Жалко? Не жалко уже, а жало.
(Вышел на битву, а где доспех-то?)
Жаль всех, кто едет, и просто всех, кто.
За барахло, за сервиз с «Мадонной»,
(Чтобы «Мадонна» была как дома),
Клипсы, колечки, мережки, брошки,
Чешские рюмки на тонкой ножке.
Даже при жизни отнюдь не робок,
Пушкин бросался на дно коробок.
Возле тарелок в гнилом бельишке
Чехов ложился у самой крышки,
Вынесли Гоголя под полою,
Спрятали Гоголя под золою –
Если пробьётся из темных створок,
В водку нарежем лимонных корок.
* * *
Кража бабочек по дороге в Карели.
Чёрно-красная, засыпай поскорее.
В этой зелени ослепительно яркой
Ты не более чем цветная помарка,
Помрачение пустоты окуляра,
Мельтешение теплового удара.
Дымно-белая, два горячих осколка,
Ты невидима на свету, да и только.
Но под пологом можжевеловой хвои
Разгораешься наготой восковою.
Вы приникнете к помертвевшей странице
И закроете наши руки и лица,
Сохраняя нас, ослепительно прежних,
Между строчками на наречье черешни.
АВЛАБАР
Если можно, пожалуйста… я бы вошла
В эту арку, надела бы арку на шею,
А потом, не качаясь, её отнесла
В дальний угол двора, где ночами свежее.
Где с утра шелковица играет с детьми
И асфальт под ногами у них фиолетов.
Где садятся за стол: «Это вы?» – «Это ми», –
Застывая на снимке минутного лета.
Где, всплеснув занавесками, смотрит окно
В переулок, изъеденный тонкой резьбою.
Там, где сердце бездумно разоружено
Пред соблазном прожить не собой, не собою.
Где к свечению вечера вспыхнет укроп,
Разомлеет лаваш – не пора ли?
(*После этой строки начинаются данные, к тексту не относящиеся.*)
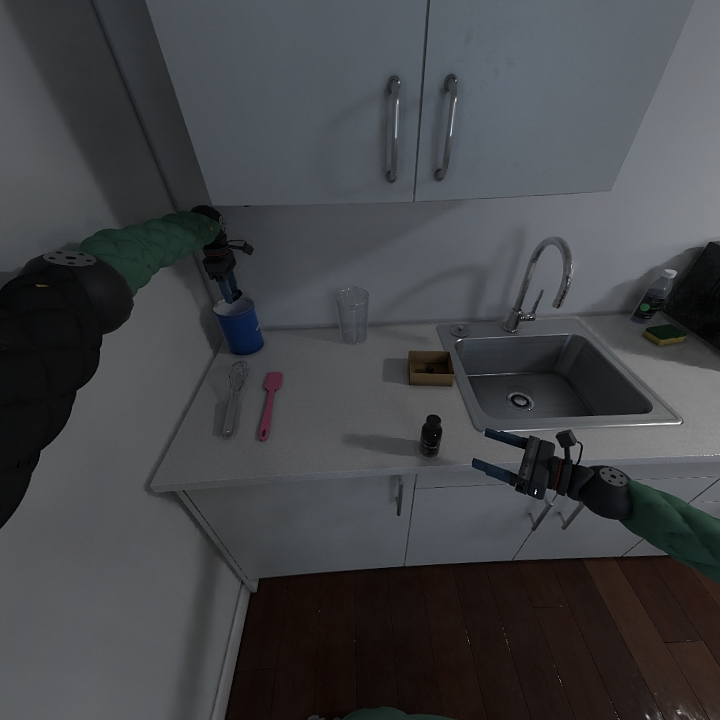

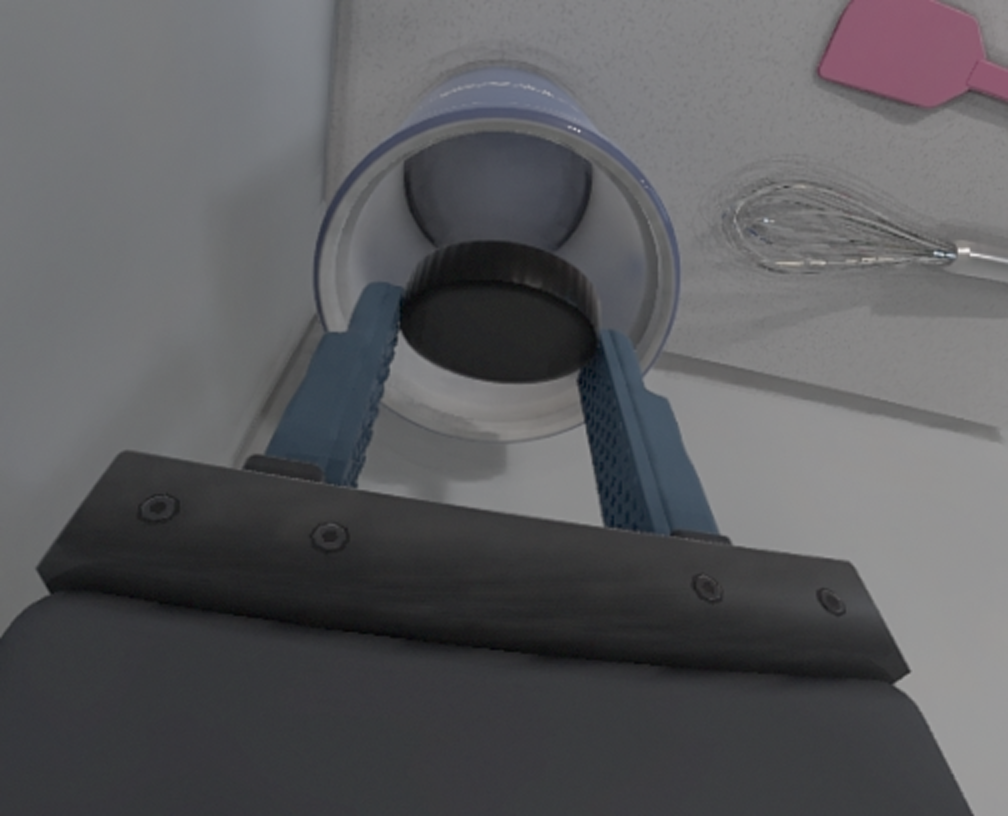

Пора бы…
Где не слышно горчащих грузинских синкоп
За коротким рыданием тёмных парадных.
Где волхвы, как деревья, построившись в ряд,
Осеняют крестом опустевшие ясли.
Там, где двери, как чёрные вдовы, горят
На июльском, на травах настоянном, масле.
СВАДЬБА
Родителей ждут в Тбилиси, на свадьбу к Миле.
Меня ещё нет в проекте, тебя – в помине.
Мои приезжают утром, куда деваться.
И мама в красивом платье, ей чуть за двадцать.
Твои – за густым базаром, в ажурном доме.
Инжир, как изжитый август, разъят на доли,
Над красною сердцевиной песка и лука
Жужжит, припадая к марле, живая муха.
И свет прижигает локоть, ещё не осень,
И прямо под шелковицу столы выносят.
Мой папа сражён простудой, глядит в тумане,
Как нежно водитель Важа мерцает маме.
И как продавец Георгий, отжав газводу,
Давая стаканы маме, глаза возводит.
А после, на Авлабаре, гремит посуда,
Баран приведён с базара – второе блюдо.
Он в профиль – почти как Пушкин в зените славы,
Он мнётся за дверью кухни, привязан слабо.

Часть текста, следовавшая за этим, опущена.